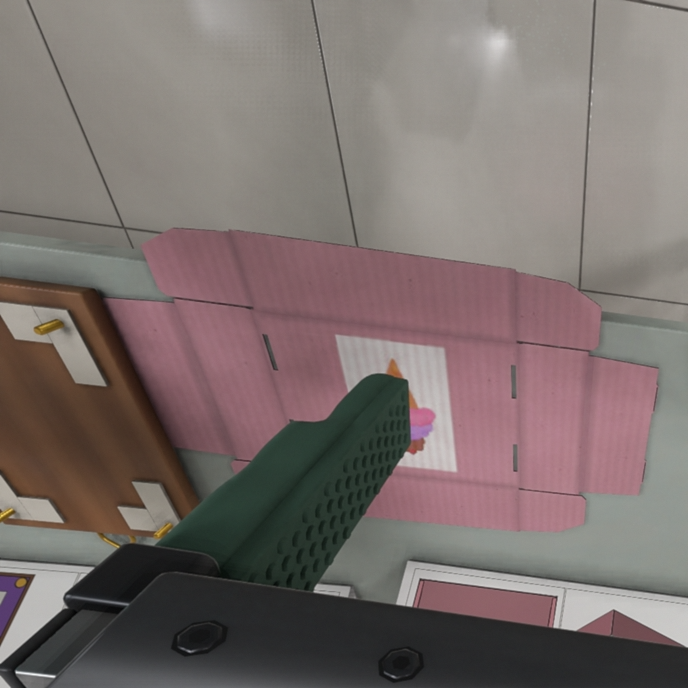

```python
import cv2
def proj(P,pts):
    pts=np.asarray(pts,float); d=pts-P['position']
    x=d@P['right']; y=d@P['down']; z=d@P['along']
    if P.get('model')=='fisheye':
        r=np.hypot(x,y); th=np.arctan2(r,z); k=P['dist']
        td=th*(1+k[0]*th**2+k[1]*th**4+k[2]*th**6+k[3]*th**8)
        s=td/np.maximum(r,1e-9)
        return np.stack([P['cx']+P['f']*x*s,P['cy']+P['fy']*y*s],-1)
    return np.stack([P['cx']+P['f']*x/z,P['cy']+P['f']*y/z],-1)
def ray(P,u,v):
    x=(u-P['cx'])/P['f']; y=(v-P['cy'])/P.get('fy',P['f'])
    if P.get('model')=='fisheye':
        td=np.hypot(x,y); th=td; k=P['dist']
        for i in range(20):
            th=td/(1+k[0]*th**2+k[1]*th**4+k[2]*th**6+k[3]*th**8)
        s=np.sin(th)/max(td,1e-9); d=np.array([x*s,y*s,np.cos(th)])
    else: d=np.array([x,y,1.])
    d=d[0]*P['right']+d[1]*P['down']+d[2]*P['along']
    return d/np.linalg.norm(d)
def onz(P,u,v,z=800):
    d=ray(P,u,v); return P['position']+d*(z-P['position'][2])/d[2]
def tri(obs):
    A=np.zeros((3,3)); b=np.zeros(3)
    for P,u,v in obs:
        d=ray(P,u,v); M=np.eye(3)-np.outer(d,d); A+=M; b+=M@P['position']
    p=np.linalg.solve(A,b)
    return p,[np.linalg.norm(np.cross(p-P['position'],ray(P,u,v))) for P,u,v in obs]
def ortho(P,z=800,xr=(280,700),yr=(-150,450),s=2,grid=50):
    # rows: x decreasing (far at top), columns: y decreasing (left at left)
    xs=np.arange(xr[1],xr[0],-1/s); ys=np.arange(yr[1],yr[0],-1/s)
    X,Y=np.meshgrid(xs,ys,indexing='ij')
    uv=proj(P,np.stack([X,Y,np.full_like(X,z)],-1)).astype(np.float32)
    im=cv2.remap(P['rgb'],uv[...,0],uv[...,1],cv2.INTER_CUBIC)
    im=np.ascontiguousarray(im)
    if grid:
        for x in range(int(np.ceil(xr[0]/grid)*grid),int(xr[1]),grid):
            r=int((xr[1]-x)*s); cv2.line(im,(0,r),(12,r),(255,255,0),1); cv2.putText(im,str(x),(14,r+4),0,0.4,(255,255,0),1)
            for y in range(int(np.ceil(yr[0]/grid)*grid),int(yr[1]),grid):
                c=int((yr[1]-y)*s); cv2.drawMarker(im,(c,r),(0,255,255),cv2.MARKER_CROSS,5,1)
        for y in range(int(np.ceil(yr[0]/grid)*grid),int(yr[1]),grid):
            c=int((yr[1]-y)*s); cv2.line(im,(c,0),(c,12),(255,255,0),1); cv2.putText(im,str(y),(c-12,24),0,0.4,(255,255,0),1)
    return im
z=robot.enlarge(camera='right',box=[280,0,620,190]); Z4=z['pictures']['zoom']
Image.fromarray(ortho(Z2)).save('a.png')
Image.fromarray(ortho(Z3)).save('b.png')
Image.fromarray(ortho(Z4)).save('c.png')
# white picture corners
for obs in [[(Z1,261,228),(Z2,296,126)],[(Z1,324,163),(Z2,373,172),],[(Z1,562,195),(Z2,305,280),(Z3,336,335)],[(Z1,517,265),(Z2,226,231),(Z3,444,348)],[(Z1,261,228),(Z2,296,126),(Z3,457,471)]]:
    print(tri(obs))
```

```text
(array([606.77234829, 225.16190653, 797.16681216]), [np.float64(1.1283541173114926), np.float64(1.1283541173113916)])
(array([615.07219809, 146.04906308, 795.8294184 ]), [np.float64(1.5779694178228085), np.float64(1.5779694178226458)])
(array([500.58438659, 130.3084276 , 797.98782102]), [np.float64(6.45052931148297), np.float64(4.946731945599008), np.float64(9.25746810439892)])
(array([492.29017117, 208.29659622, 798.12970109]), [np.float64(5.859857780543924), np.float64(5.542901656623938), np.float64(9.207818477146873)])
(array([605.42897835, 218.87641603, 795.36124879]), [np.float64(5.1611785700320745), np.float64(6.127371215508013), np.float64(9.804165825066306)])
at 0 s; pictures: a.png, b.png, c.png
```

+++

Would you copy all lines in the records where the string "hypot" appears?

        r=np.hypot(x,y); th=np.arctan2(r,z); k=P['dist']
        td=np.hypot(x,y); th=td; k=P['dist']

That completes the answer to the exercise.